Sherwin, who holds a Canada Research chair in hormones, brain and cognition, said in her apology that she backed the findings and that they represented “sound and thorough scholarship”. But she regretted not disclosing the writing firm had been involved.

“I made an error in agreeing to have my name attached to that article without having it made clear that others contributed to it,” she said.

McGill said it was investigating the matter but would not comment, while the journal appears to have removed the article from its archive.

Sherwin seems to be the first professor to apologise for a situation that others, who have been confronted about ghostwritten material, have dismissed.

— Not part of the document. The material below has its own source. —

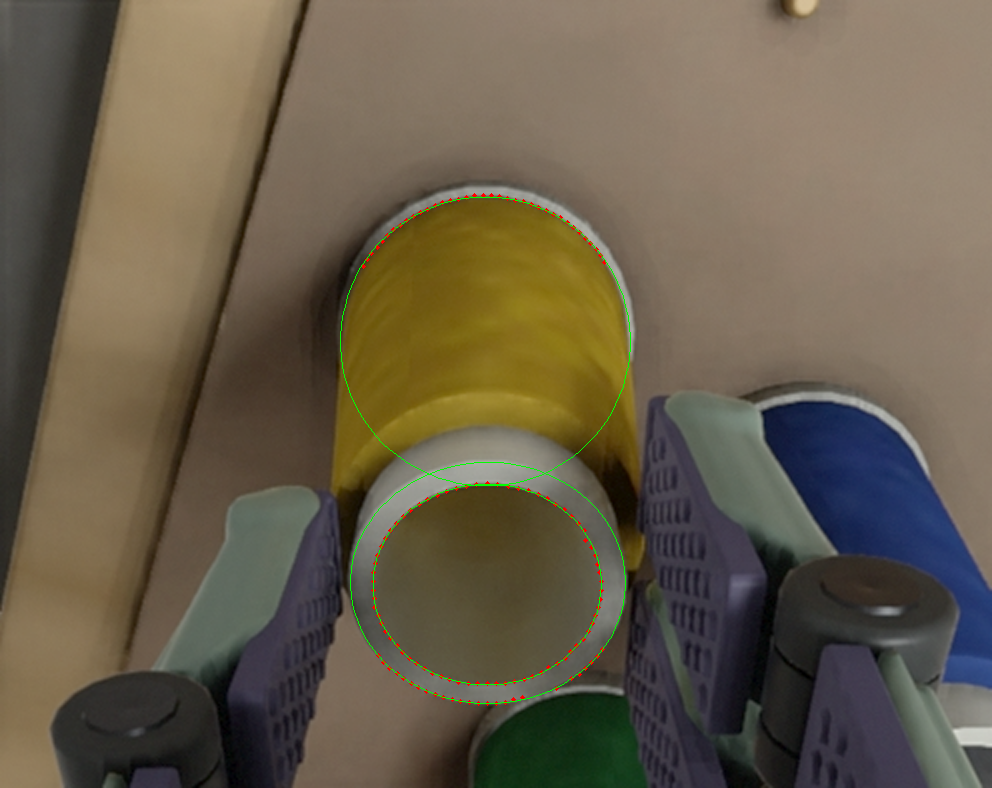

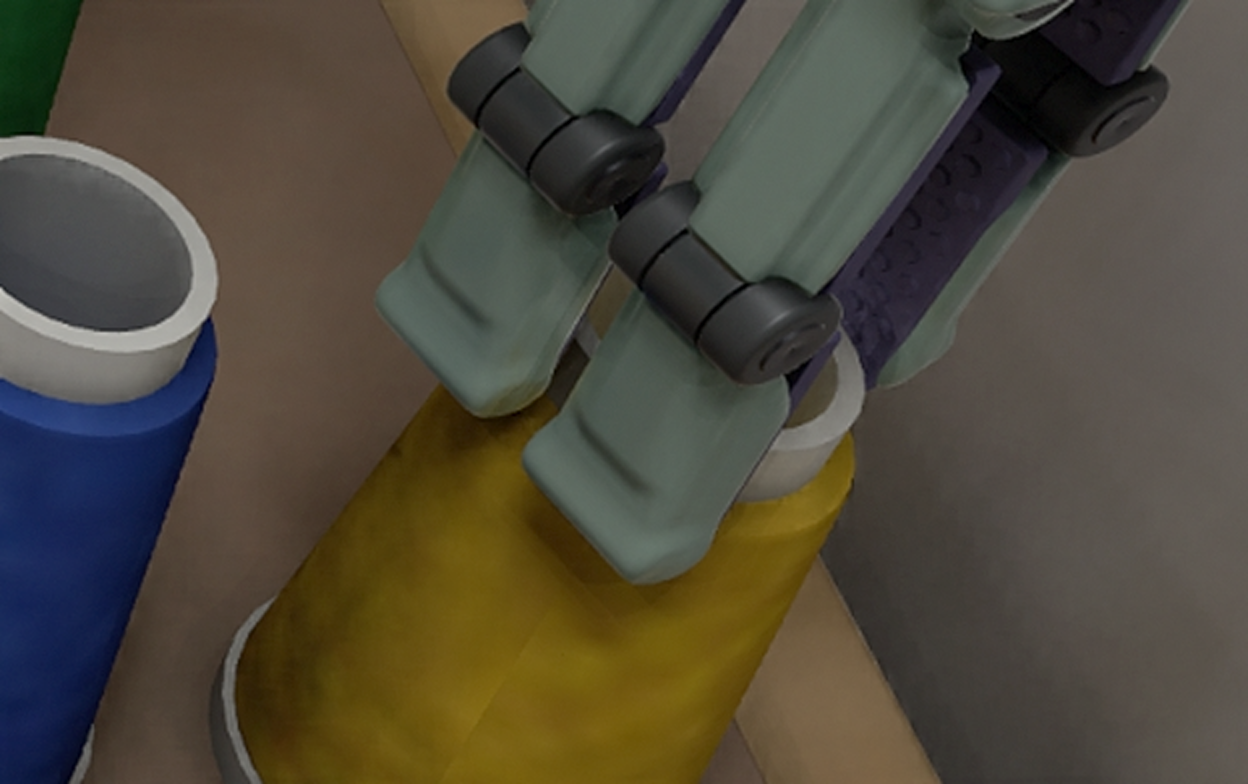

Mina Dulcan editor of the Journal of American Academy of Child and Adolescent Psychiatry which published a study on paroxetine and children, told the BBC investigative

show Panorama two years ago that she was not bothered by the fact the published article was at odds with the data and appeared to have been ghostwritten.

“I don’t have any regrets about publishing at all. It generated all sorts of useful discussion which is the purpose of a scholarly journal,” Dulcan said.

An article in the Journal of Reproductive Medicine listing Gloria Bachmann, a professor of obstetrics and gynaecology at the Robert Wood Johnson Medical School in New

Jersey, as its lead author was near verbatim to a draft written by the company DesignWrite, the same firm involved in the Sherwin article.

Bachmann told the New York Times:“This is my work, this is what I believe, this is reflective of my view.”

Pharmaceutical critic David Healy, a psychiatry professor at Bangor University in the UK, has been warning of ghost-written articles for years. Healy said the practice was so pervasive he estimated almost all articles linked to an on-patent pharmaceutical were likely to be ghost-written and he has warned journal editors of certain articles that have passed his desk.

“Despite being told the article is ghost-written, the journal published and didn’t ask the company to make the data available,” Healy said, alluding to his call for raw data to be made available from trials which would help ghostwriters more accurately portray the drug.

Healy has criticised the heavy use by the pharmaceuticals of paid university-based consultants and the burying of negative data. He said the practice of using ghost-writers was starting to emerge as an issue that threatened the reputations of universities.

“The issue has crept up on people so universities may get their act together in due course. They have been prepared to accept some hits to their credibility in return for the money and influence, but if it becomes clear their credibility is suffering too badly this will change. Up until now it’s been win-win. It will be interesting to see if things change.”